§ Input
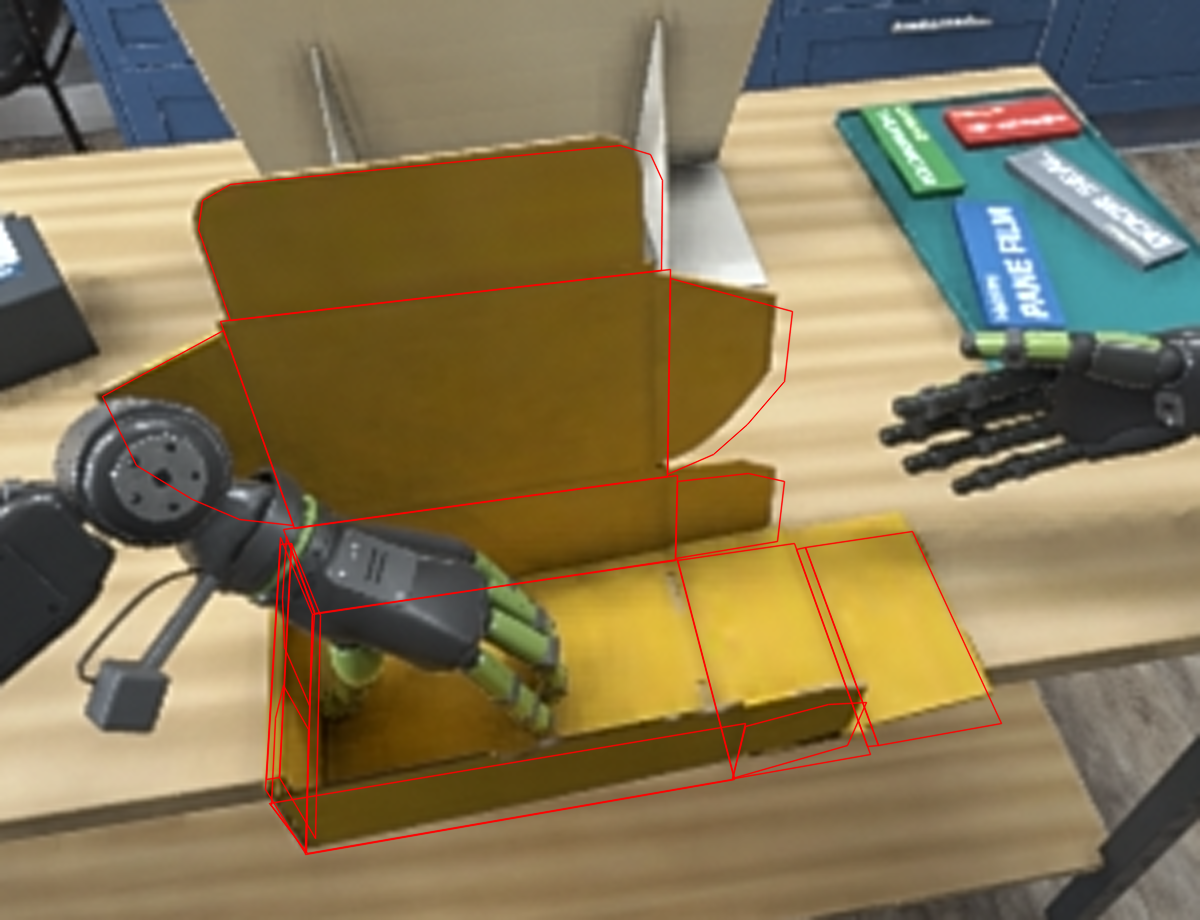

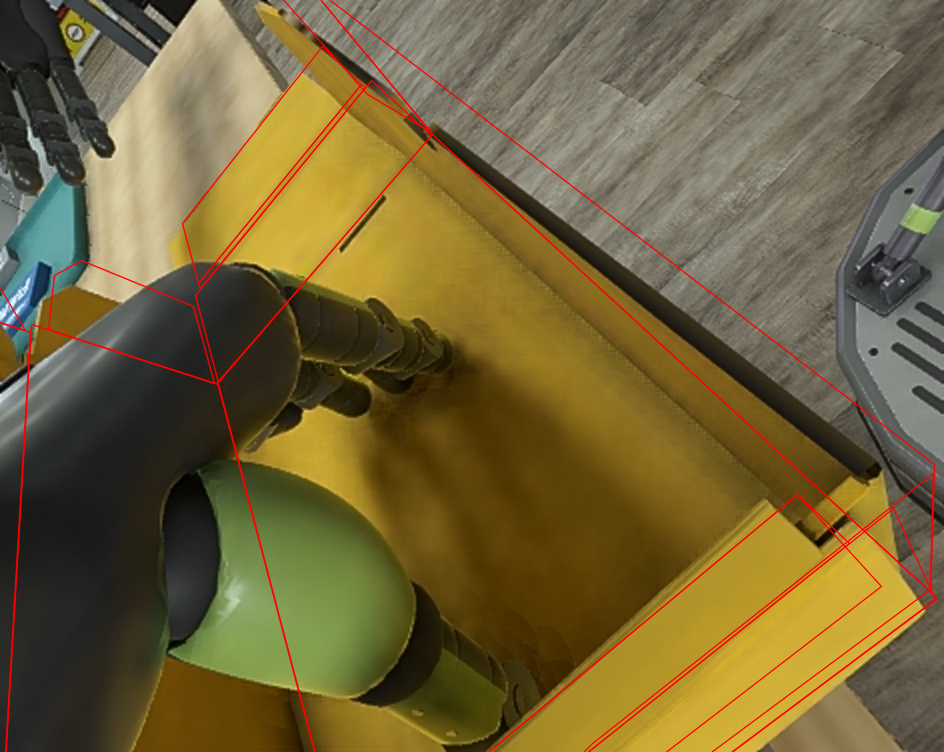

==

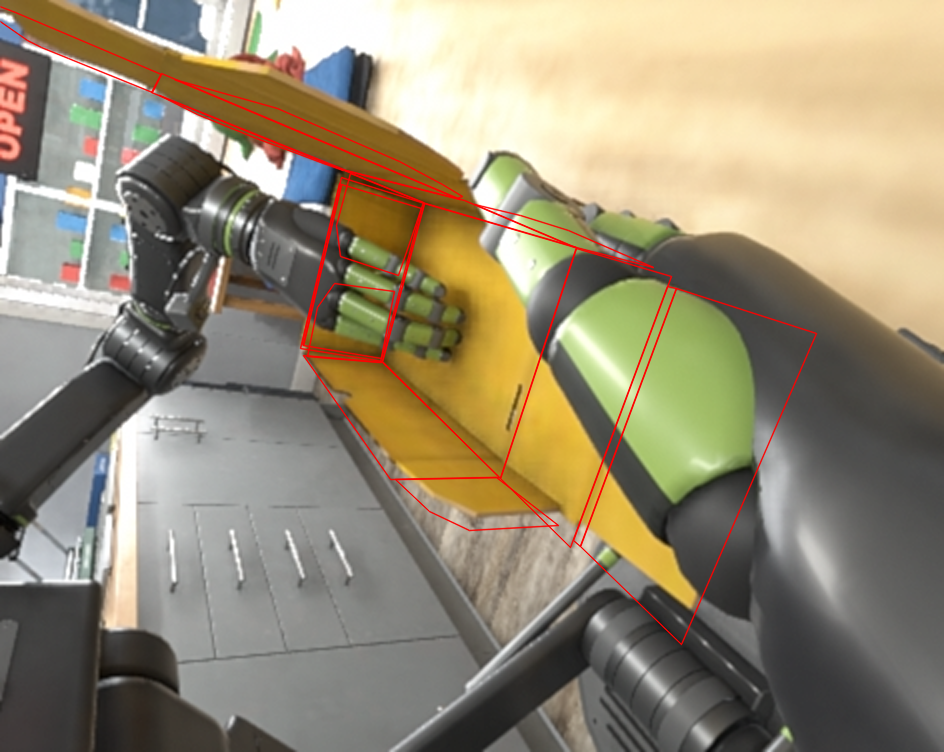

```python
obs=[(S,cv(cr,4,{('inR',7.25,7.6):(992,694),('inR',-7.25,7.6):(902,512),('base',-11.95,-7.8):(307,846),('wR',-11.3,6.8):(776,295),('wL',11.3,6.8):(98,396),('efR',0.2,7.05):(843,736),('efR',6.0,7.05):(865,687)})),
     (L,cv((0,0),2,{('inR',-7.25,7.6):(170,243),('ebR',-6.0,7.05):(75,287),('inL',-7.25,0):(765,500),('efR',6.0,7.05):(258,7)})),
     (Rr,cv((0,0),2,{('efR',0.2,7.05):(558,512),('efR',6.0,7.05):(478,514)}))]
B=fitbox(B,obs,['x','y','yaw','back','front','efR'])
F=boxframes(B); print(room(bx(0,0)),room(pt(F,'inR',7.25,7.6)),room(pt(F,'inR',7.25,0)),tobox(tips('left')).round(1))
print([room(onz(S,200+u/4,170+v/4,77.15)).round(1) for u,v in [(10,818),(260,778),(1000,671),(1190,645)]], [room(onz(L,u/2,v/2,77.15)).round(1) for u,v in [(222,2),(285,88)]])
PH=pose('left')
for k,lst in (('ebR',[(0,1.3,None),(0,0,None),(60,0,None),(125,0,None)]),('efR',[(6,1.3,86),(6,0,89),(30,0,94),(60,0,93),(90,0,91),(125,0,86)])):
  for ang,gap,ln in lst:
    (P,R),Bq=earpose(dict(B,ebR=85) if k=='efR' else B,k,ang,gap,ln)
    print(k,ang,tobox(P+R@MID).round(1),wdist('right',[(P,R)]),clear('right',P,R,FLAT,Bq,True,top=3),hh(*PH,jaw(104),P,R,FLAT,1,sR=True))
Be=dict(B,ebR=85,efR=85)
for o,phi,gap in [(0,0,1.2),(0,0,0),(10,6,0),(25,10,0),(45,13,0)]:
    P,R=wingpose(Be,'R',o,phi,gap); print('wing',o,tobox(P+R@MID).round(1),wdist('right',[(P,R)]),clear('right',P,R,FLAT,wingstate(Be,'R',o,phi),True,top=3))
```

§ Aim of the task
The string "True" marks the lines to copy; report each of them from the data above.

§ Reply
    print(k,ang,tobox(P+R@MID).round(1),wdist('right',[(P,R)]),clear('right',P,R,FLAT,Bq,True,top=3),hh(*PH,jaw(104),P,R,FLAT,1,sR=True))
    P,R=wingpose(Be,'R',o,phi,gap); print('wing',o,tobox(P+R@MID).round(1),wdist('right',[(P,R)]),clear('right',P,R,FLAT,wingstate(Be,'R',o,phi),True,top=3))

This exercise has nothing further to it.